One of the police department’s nonemergency phone lines is down since it’s automated.
But people may call 305-809-1000 for help with police nonemergencies, Crean said.
If you need a police arrest report, you can’t get one from City Hall.
When asked by reporters, Crean refers them to the Monroe County Sheriff’s Office, which keeps them attached to inmate paperwork.
Crean said it will be hard to even locate a report these days.
“Because they’re physically paper floating around the building,” she said.
When asked for an incident report on a recent alleged assault that hasn’t yet resulted in any arrests, Crean said, “That’s in there. It’s the only place it is. Until I can get into the [server] I can’t access it.”
Paying a parking ticket or applying for a building permit? You can still do those things but not online.
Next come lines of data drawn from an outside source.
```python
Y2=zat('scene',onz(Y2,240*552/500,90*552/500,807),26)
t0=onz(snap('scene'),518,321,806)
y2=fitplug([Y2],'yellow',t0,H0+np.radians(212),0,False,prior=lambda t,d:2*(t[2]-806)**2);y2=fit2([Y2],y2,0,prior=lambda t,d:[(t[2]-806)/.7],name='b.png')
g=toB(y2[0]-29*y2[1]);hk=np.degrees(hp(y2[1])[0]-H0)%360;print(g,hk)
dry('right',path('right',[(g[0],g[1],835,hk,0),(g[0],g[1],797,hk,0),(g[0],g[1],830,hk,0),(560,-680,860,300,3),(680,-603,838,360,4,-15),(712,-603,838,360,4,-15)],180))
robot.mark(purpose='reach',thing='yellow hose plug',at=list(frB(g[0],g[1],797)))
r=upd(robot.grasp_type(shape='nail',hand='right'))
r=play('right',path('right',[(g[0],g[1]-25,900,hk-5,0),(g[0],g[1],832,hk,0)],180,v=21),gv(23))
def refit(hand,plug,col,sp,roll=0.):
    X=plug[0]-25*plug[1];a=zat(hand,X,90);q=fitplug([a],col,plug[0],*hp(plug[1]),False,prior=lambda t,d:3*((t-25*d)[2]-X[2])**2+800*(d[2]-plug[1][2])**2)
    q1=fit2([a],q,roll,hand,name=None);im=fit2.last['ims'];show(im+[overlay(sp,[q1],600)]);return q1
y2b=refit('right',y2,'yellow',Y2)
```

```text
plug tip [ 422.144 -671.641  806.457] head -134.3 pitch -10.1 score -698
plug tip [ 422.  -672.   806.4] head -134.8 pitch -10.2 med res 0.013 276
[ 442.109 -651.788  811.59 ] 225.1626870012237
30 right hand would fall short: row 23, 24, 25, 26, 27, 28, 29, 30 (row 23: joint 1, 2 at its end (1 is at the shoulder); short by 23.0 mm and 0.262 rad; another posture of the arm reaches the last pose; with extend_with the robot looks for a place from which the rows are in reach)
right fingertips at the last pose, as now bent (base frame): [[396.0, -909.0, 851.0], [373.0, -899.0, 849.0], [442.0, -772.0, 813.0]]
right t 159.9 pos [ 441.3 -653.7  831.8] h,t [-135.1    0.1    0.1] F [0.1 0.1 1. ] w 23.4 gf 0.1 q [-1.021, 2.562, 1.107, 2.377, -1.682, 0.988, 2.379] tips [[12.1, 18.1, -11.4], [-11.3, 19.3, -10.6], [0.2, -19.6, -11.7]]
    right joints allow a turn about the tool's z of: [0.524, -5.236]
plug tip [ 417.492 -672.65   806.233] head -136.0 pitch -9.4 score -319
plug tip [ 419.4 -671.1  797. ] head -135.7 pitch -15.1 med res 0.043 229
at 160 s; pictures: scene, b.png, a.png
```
For parking tickets, you can mail in a traffic ticket payment, pay it over the phone or in person. But city employees can’t update the online records until servers are back up.
“We’re writing tickets, but they’ve not been uploaded to the system yet because the system is down,” said Parking Manager John Wilkins. “We’ll take your payment and then when the system comes back up and upload all tickets, we’ll apply payment to the ticket then. The reservoir of tickets is in our system and we can’t access it.”
Several Florida cities and government agencies have fallen victim to cyber-attacks over the past year. And on Thursday, a 16-year-old student at South Miami Senior High was arrested in connection with some of the cyber attacks that have throttled Miami-Dade County Public Schools’ first week of online learning.
In February, the North Miami Beach Police Department suffered a cyber-attack, having discovered ransomware.
In June 2019, Key Biscayne, Riviera Beach and Lake City paid more than $1 million in total ransom to hackers. More recently, much of the St. Lucie County Sheriff’s Office’s network was knocked entirely offline as a result of an attack.